Covid, how Europe can really help Africa on health

The speech by Marco Mayer, professor at the Luiss Master in Cybersecurity, former advisor to the Minister of the Interior for Cybersecurity (2017-2018)

In view of today's European Council, Mario Draghi, speaking to the House, said that keeping promises on vaccine donations is not enough. It is essential to help the poorest countries (in Sub-Saharan Africa in particular) to organize themselves so that vaccinations do not stay on paper and doses do not have to be returned to donors to prevent them from expiring.

The vaccines received are, as is well known, seriously insufficient, but what nobody talks about is that in many countries the percentage of those actually administered compared to those available does not reach 30%.

The reason for this dramatic dysfunction is simple. In almost all sub-Saharan African countries, there are no health systems worthy of the name.

Wanting to face the bull by the horns, today's European Council should correct the approach of the Global Gateway (300 billion euros), all aimed at encouraging investments and infrastructures that appear difficult to achieve in countries without decent health facilities.

As for healthcare, we limit ourselves to favoring local pharmaceutical production: a shared goal, but which cannot give results without a functioning healthcare system

How many managers are willing to move and transfer their families to countries where there are no minimum health security conditions?

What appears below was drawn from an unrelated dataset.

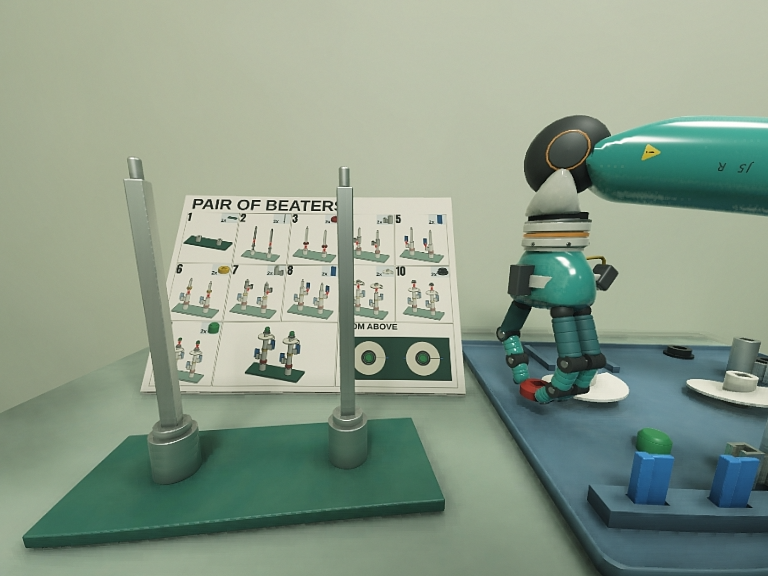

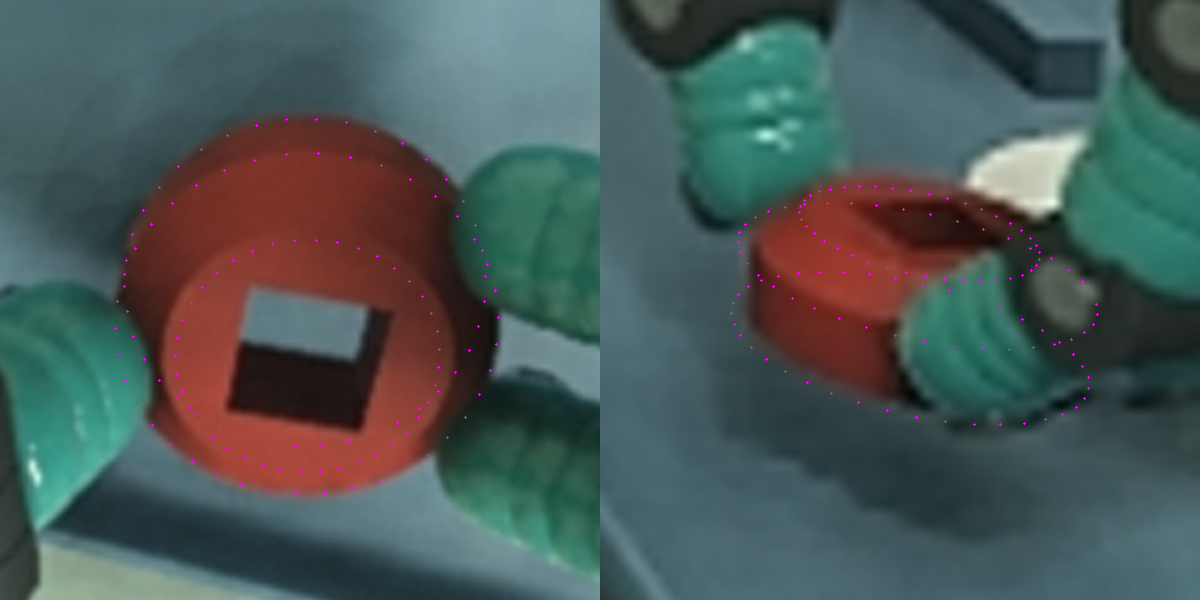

The European Council should use a significant chunk of the Global Gateway funding to link the vaccine emergency with the strengthening of health systems in African countries. Woe to forget that African leaders come to take care of us, but people don't. Vaccinations and programs to support health systems in Africa are two great opportunities for Europe.

It is also not clear why the Global Gateway rightly supports the need to strengthen African education systems, while for health care only reference is made to funding for the production of vaccines.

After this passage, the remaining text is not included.